Stay up to date with notifications from The Independent

Notifications can be managed in browser preferences.

Stabbing victim's mother attacks hostels 'danger'

Steve Boggan
Thursday 15 September 1994 23:02 BST
Comments

THE mother of a woman stabbed to death by a schizophrenic patient rejected the call for more hostels yesterday and urged the Government to provide extra hospitals for the mentally ill, writes Steve Boggan.

Sandra Sullivan, whose daughter Katie, 23, was a voluntary worker at a hostel, said the killing had exposed a dangerous lack of communication and accountability between psychiatrists and social workers that could lead to more attacks.
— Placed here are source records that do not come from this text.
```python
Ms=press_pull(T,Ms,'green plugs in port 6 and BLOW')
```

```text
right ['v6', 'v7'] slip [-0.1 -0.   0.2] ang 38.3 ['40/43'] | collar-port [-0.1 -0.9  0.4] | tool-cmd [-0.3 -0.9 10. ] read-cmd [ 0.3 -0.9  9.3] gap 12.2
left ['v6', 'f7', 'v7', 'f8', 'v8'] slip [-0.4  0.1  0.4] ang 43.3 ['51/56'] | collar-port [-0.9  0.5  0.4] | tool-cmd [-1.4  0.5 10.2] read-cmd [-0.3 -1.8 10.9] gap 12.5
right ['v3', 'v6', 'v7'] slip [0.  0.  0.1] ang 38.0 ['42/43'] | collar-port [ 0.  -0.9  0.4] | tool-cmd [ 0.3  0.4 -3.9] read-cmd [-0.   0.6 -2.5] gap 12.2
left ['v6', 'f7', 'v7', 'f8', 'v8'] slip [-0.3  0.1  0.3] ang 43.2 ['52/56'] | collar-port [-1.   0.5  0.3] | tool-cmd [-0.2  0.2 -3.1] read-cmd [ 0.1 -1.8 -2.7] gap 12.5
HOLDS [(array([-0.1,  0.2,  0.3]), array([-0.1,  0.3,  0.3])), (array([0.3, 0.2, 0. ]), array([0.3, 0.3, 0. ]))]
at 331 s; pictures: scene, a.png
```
Katie, a psychology graduate, was stabbed 14 times by Erhi Inweh, 22, in October 1992. Inweh, who is now being treated at Broadmoor hospital, was a resident of a hostel run by the mental health charity Mind in Kingston upon Thames, south-west London.

Patients with a history of violence should not be accepted by such hostels, but no one had told staff or Inweh's social worker that she had tried to kill someone once before. She believed that Katie was the anti-Christ and attacked her with a carving knife.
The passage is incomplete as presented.